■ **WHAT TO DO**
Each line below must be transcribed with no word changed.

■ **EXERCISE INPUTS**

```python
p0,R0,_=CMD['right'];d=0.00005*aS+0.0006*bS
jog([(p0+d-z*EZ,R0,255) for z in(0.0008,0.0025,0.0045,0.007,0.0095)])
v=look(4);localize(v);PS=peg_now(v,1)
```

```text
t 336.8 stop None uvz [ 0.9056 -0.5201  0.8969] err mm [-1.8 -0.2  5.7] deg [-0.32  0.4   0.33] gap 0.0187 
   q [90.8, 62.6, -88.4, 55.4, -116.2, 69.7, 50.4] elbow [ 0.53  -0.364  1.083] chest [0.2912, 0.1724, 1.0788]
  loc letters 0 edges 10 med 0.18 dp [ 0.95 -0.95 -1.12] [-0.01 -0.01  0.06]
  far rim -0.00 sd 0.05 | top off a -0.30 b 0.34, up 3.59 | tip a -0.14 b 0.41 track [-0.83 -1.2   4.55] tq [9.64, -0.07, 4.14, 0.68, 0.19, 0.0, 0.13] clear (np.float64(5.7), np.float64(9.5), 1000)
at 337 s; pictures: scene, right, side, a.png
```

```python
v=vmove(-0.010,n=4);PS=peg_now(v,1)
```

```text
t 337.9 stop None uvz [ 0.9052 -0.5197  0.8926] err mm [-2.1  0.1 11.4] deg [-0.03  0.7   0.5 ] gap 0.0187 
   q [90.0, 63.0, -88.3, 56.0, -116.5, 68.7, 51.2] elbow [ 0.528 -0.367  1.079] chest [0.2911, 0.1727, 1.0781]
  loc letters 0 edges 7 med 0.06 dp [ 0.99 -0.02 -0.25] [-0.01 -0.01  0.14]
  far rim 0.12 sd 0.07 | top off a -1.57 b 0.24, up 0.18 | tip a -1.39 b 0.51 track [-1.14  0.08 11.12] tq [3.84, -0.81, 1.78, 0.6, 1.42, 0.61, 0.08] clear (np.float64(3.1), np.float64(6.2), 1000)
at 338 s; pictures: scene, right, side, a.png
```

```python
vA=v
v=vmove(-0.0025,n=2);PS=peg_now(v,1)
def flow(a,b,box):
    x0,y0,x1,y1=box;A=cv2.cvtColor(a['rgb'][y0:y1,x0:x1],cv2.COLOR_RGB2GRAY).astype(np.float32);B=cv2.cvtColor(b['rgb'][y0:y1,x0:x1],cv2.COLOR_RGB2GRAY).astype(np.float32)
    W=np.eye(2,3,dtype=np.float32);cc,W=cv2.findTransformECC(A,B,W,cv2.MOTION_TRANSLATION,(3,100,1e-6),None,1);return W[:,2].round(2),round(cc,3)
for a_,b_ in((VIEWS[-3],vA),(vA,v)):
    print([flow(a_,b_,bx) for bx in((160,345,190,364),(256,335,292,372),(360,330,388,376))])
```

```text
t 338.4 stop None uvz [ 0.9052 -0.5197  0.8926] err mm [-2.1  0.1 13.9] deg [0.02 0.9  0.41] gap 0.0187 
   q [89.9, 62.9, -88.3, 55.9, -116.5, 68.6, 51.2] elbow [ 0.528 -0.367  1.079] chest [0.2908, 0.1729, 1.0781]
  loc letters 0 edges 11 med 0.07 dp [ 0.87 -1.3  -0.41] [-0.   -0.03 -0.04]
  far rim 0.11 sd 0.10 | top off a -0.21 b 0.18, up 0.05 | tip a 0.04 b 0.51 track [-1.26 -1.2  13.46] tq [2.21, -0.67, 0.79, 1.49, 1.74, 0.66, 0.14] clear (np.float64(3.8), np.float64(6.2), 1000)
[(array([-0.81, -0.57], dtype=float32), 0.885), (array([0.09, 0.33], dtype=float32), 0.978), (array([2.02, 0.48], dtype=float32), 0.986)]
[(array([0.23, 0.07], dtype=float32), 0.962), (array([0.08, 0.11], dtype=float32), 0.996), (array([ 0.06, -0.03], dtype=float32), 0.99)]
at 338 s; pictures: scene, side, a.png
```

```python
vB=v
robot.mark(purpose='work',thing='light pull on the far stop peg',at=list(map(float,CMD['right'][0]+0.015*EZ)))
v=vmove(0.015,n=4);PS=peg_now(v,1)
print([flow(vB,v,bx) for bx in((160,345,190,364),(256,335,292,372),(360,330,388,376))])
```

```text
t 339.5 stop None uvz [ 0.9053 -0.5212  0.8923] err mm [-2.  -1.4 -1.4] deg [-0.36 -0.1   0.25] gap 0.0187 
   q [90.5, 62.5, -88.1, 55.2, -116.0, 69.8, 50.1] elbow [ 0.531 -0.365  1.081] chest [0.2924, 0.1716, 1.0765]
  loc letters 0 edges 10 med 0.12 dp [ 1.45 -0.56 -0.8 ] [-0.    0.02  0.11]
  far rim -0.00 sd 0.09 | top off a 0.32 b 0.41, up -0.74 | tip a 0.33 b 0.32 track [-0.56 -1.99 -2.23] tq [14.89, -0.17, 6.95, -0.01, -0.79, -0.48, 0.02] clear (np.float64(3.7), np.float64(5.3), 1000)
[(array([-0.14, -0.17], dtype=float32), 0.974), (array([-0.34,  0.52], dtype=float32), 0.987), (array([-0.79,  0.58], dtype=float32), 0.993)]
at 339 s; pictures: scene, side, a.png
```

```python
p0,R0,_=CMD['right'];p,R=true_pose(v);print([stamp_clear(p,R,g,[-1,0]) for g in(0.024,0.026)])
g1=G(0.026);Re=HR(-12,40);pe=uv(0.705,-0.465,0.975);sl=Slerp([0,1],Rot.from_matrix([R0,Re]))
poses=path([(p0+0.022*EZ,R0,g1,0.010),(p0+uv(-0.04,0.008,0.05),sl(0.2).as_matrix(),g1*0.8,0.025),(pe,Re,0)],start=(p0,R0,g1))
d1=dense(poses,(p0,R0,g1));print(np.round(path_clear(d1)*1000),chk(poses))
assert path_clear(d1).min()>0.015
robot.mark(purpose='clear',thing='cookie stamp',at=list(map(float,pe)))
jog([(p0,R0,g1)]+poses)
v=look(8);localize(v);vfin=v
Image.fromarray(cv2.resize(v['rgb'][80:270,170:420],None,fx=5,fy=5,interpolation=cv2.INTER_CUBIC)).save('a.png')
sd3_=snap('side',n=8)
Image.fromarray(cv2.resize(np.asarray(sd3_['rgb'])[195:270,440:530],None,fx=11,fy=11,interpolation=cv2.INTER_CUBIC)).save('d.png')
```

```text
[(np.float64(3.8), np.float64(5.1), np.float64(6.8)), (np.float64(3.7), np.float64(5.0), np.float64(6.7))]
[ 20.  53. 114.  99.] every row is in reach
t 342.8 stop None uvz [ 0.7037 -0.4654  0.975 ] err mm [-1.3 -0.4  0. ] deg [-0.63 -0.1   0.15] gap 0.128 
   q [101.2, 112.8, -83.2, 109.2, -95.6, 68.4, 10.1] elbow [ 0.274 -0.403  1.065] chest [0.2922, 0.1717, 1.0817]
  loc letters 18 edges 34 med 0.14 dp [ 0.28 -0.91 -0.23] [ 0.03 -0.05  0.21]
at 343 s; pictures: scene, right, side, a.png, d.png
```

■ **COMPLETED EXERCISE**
```python
p0,R0,_=CMD['right'];d=0.00005*aS+0.0006*bS
jog([(p0+d-z*EZ,R0,255) for z in(0.0008,0.0025,0.0045,0.007,0.0095)])
v=look(4);localize(v);PS=peg_now(v,1)
```

```text
t 336.8 stop None uvz [ 0.9056 -0.5201  0.8969] err mm [-1.8 -0.2  5.7] deg [-0.32  0.4   0.33] gap 0.0187 
   q [90.8, 62.6, -88.4, 55.4, -116.2, 69.7, 50.4] elbow [ 0.53  -0.364  1.083] chest [0.2912, 0.1724, 1.0788]
  loc letters 0 edges 10 med 0.18 dp [ 0.95 -0.95 -1.12] [-0.01 -0.01  0.06]
  far rim -0.00 sd 0.05 | top off a -0.30 b 0.34, up 3.59 | tip a -0.14 b 0.41 track [-0.83 -1.2   4.55] tq [9.64, -0.07, 4.14, 0.68, 0.19, 0.0, 0.13] clear (np.float64(5.7), np.float64(9.5), 1000)
at 337 s; pictures: scene, right, side, a.png
```

```python
v=vmove(-0.010,n=4);PS=peg_now(v,1)
```

```text
t 337.9 stop None uvz [ 0.9052 -0.5197  0.8926] err mm [-2.1  0.1 11.4] deg [-0.03  0.7   0.5 ] gap 0.0187 
   q [90.0, 63.0, -88.3, 56.0, -116.5, 68.7, 51.2] elbow [ 0.528 -0.367  1.079] chest [0.2911, 0.1727, 1.0781]
  loc letters 0 edges 7 med 0.06 dp [ 0.99 -0.02 -0.25] [-0.01 -0.01  0.14]
  far rim 0.12 sd 0.07 | top off a -1.57 b 0.24, up 0.18 | tip a -1.39 b 0.51 track [-1.14  0.08 11.12] tq [3.84, -0.81, 1.78, 0.6, 1.42, 0.61, 0.08] clear (np.float64(3.1), np.float64(6.2), 1000)
at 338 s; pictures: scene, right, side, a.png
```

```python
vA=v
v=vmove(-0.0025,n=2);PS=peg_now(v,1)
def flow(a,b,box):
    x0,y0,x1,y1=box;A=cv2.cvtColor(a['rgb'][y0:y1,x0:x1],cv2.COLOR_RGB2GRAY).astype(np.float32);B=cv2.cvtColor(b['rgb'][y0:y1,x0:x1],cv2.COLOR_RGB2GRAY).astype(np.float32)
    W=np.eye(2,3,dtype=np.float32);cc,W=cv2.findTransformECC(A,B,W,cv2.MOTION_TRANSLATION,(3,100,1e-6),None,1);return W[:,2].round(2),round(cc,3)
for a_,b_ in((VIEWS[-3],vA),(vA,v)):
    print([flow(a_,b_,bx) for bx in((160,345,190,364),(256,335,292,372),(360,330,388,376))])
```

```text
t 338.4 stop None uvz [ 0.9052 -0.5197  0.8926] err mm [-2.1  0.1 13.9] deg [0.02 0.9  0.41] gap 0.0187 
   q [89.9, 62.9, -88.3, 55.9, -116.5, 68.6, 51.2] elbow [ 0.528 -0.367  1.079] chest [0.2908, 0.1729, 1.0781]
  loc letters 0 edges 11 med 0.07 dp [ 0.87 -1.3  -0.41] [-0.   -0.03 -0.04]
  far rim 0.11 sd 0.10 | top off a -0.21 b 0.18, up 0.05 | tip a 0.04 b 0.51 track [-1.26 -1.2  13.46] tq [2.21, -0.67, 0.79, 1.49, 1.74, 0.66, 0.14] clear (np.float64(3.8), np.float64(6.2), 1000)
[(array([-0.81, -0.57], dtype=float32), 0.885), (array([0.09, 0.33], dtype=float32), 0.978), (array([2.02, 0.48], dtype=float32), 0.986)]
[(array([0.23, 0.07], dtype=float32), 0.962), (array([0.08, 0.11], dtype=float32), 0.996), (array([ 0.06, -0.03], dtype=float32), 0.99)]
at 338 s; pictures: scene, side, a.png
```

```python
vB=v
robot.mark(purpose='work',thing='light pull on the far stop peg',at=list(map(float,CMD['right'][0]+0.015*EZ)))
v=vmove(0.015,n=4);PS=peg_now(v,1)
print([flow(vB,v,bx) for bx in((160,345,190,364),(256,335,292,372),(360,330,388,376))])
```

```text
t 339.5 stop None uvz [ 0.9053 -0.5212  0.8923] err mm [-2.  -1.4 -1.4] deg [-0.36 -0.1   0.25] gap 0.0187 
   q [90.5, 62.5, -88.1, 55.2, -116.0, 69.8, 50.1] elbow [ 0.531 -0.365  1.081] chest [0.2924, 0.1716, 1.0765]
  loc letters 0 edges 10 med 0.12 dp [ 1.45 -0.56 -0.8 ] [-0.    0.02  0.11]
  far rim -0.00 sd 0.09 | top off a 0.32 b 0.41, up -0.74 | tip a 0.33 b 0.32 track [-0.56 -1.99 -2.23] tq [14.89, -0.17, 6.95, -0.01, -0.79, -0.48, 0.02] clear (np.float64(3.7), np.float64(5.3), 1000)
[(array([-0.14, -0.17], dtype=float32), 0.974), (array([-0.34,  0.52], dtype=float32), 0.987), (array([-0.79,  0.58], dtype=float32), 0.993)]
at 339 s; pictures: scene, side, a.png
```

```python
p0,R0,_=CMD['right'];p,R=true_pose(v);print([stamp_clear(p,R,g,[-1,0]) for g in(0.024,0.026)])
g1=G(0.026);Re=HR(-12,40);pe=uv(0.705,-0.465,0.975);sl=Slerp([0,1],Rot.from_matrix([R0,Re]))
poses=path([(p0+0.022*EZ,R0,g1,0.010),(p0+uv(-0.04,0.008,0.05),sl(0.2).as_matrix(),g1*0.8,0.025),(pe,Re,0)],start=(p0,R0,g1))
d1=dense(poses,(p0,R0,g1));print(np.round(path_clear(d1)*1000),chk(poses))
assert path_clear(d1).min()>0.015
robot.mark(purpose='clear',thing='cookie stamp',at=list(map(float,pe)))
jog([(p0,R0,g1)]+poses)
v=look(8);localize(v);vfin=v
Image.fromarray(cv2.resize(v['rgb'][80:270,170:420],None,fx=5,fy=5,interpolation=cv2.INTER_CUBIC)).save('a.png')
sd3_=snap('side',n=8)
Image.fromarray(cv2.resize(np.asarray(sd3_['rgb'])[195:270,440:530],None,fx=11,fy=11,interpolation=cv2.INTER_CUBIC)).save('d.png')
```

```text
[(np.float64(3.8), np.float64(5.1), np.float64(6.8)), (np.float64(3.7), np.float64(5.0), np.float64(6.7))]
[ 20.  53. 114.  99.] every row is in reach
t 342.8 stop None uvz [ 0.7037 -0.4654  0.975 ] err mm [-1.3 -0.4  0. ] deg [-0.63 -0.1   0.15] gap 0.128 
   q [101.2, 112.8, -83.2, 109.2, -95.6, 68.4, 10.1] elbow [ 0.274 -0.403  1.065] chest [0.2922, 0.1717, 1.0817]
  loc letters 18 edges 34 med 0.14 dp [ 0.28 -0.91 -0.23] [ 0.03 -0.05  0.21]
at 343 s; pictures: scene, right, side, a.png, d.png
```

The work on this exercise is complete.